Pulizia assoluta e spettacolarità: la storia di Juan Manuel Fangio, uno dei fuoriclasse della Formula Uno

A luglio saranno trent'anni dalla morte di Juan Manuel Fangio, pilota argentino che appartiene all’élite dell’élite. La sua storia è quella, anche, di un singolare rapimento durante il Gran Premio di Cuba del 1958, con la Formula Uno veicolo e strumento di propaganda politica.
Juan Manuel Fangio - Foto Ferrari
Gioie e Motori

Juan Manuel Fangio (1911 – 1995) è stato uno dei fuoriclasse della Formula Uno. Appartiene, insieme a pochi altri, Senna, Schumacher, Hamilton, Prost, all’élite dell’élite, piloti che hanno segnato la loro epoca così incisivamente da averla trascesa, assurgendo a miti intramontabili e fuori dal tempo. L’argentino aveva saputo egregiamente coniugare, ante litteram, i due stilemi di guida che ancora oggi sono compendiabili solo dai grandi: la pulizia assoluta e la spettacolarità. E mostrare anche una certa accortezza, da procuratore di se stesso.

Fangio, infatti, dall’alto della sua classe, sapeva scegliere la monoposto vincente. Risultato, cinque titoli mondiali, con l’Alfa Romeo nel 1951, Maserati e Mercedes nel 1954, ancora Mercedes nel 1955, Lancia – Ferrari nel 1956, Maserati nel 1957. L’argentino si presenta, quindi, da campione del mondo in carica, al Gran Premio di Cuba del 1958.

L’isola è già in fermento, ma per motivi politici. Tutto era iniziato nel 1953, a uno anno dal colpo di Stato che aveva portato al potere Fulgencio Batista. Fidel Castro e i suoi uomini avevano tentato l’assalto alla base militare della Moncada a Santiago di Cuba, assalto non riuscito e terminato nel sangue e in pesanti condanne. Ma fu l’inizio di un periodo di instabilità e di guerriglia. Batista, organizzando il Gran Premio sul circuito di Malecon a L’Avana, più che all’aspetto sportivo pensa a quello politico in senso lato: una sorta di prova che le preoccupazioni del mondo per ciò che sta accadendo a Cuba sono assolutamente esagerate.

E arriviamo al 23 febbraio 1958, sessantasette anni fa. Fangio si sta godendo gli agi dell’Hotel Lincoln di L’Avana, quando uomini del “Movimento Guerrigliero 26 luglio”, capeggiato da Castro con l’appoggio di Ernesto Che Guevara, lo individuano.

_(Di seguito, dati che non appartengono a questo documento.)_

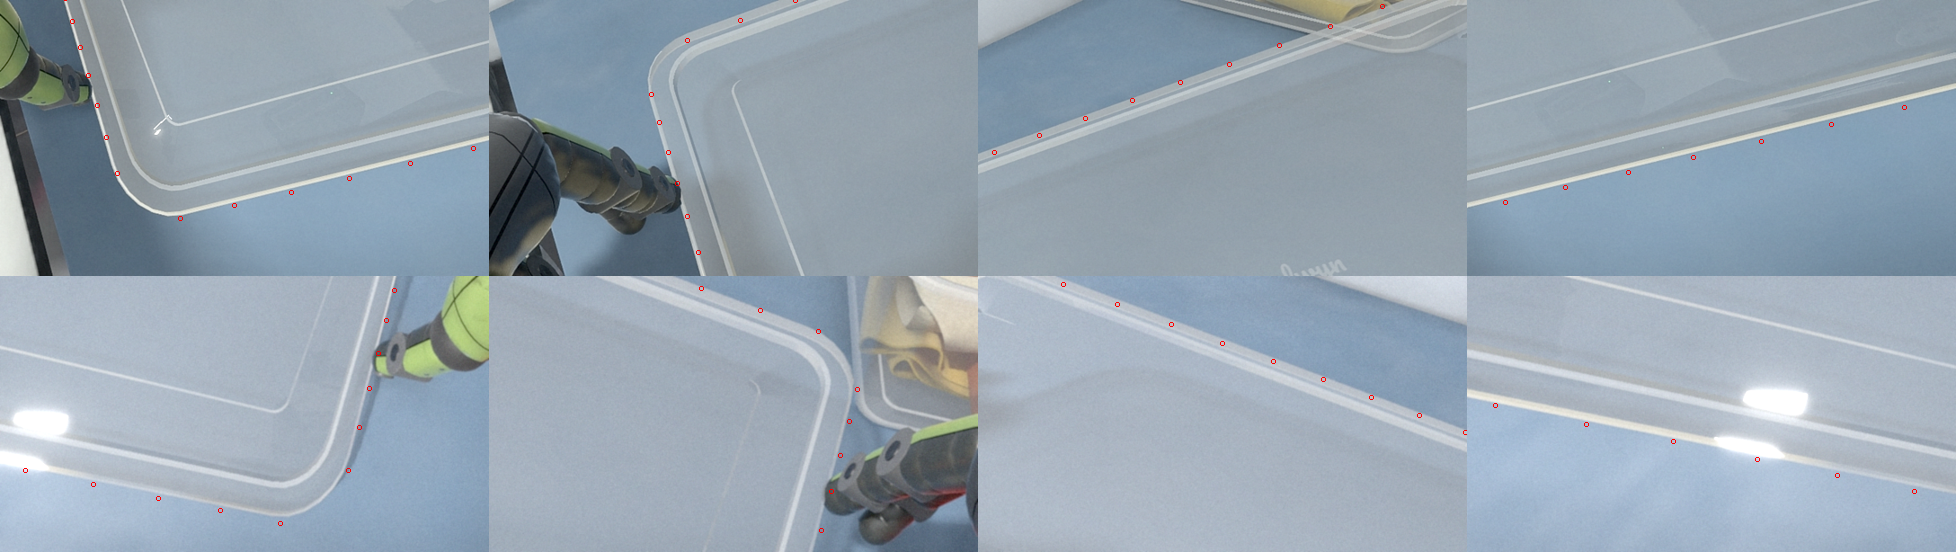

Fangio non può equivocare: una pistola puntata è un messaggio più che chiaro. Il fuoriclasse esce dall’albergo con un cappellino e un paio di occhiali scuri e viene accompagnato in macchina per un dove misterioso.

Ad un certo punto, pare trattarsi di uno scherzo, perché l’autista ferma l’automobile di fronte alla sua abitazione per presentare Fangio alla famiglia. Non è, invece, uno scherzo. L’assenza decapita la gara della sua principale attrazione ma si svolge ugualmente e i rapitori consentono all’argentino di seguirla per televisione. La notizia fa il giro del mondo e il “Movimento” ottiene il suo scopo, la visibilità internazionale.

Il Gran Premio di Cuba smotta nella tragedia. Armando Cifuentes, pilota locale, con la Ferrari Testarossa, piomba sugli spettatori: sette i morti, oltre quaranta feriti, Cifuentes vivo per miracolo. Fangio, cui non viene torto un capello, e omaggiato di rum e cigarillos, viene liberato e ringrazia i rapitori per la mancata partecipazione ad un evento male organizzato e finito in dramma. La Formula Uno quale veicolo e strumento di propaganda politica.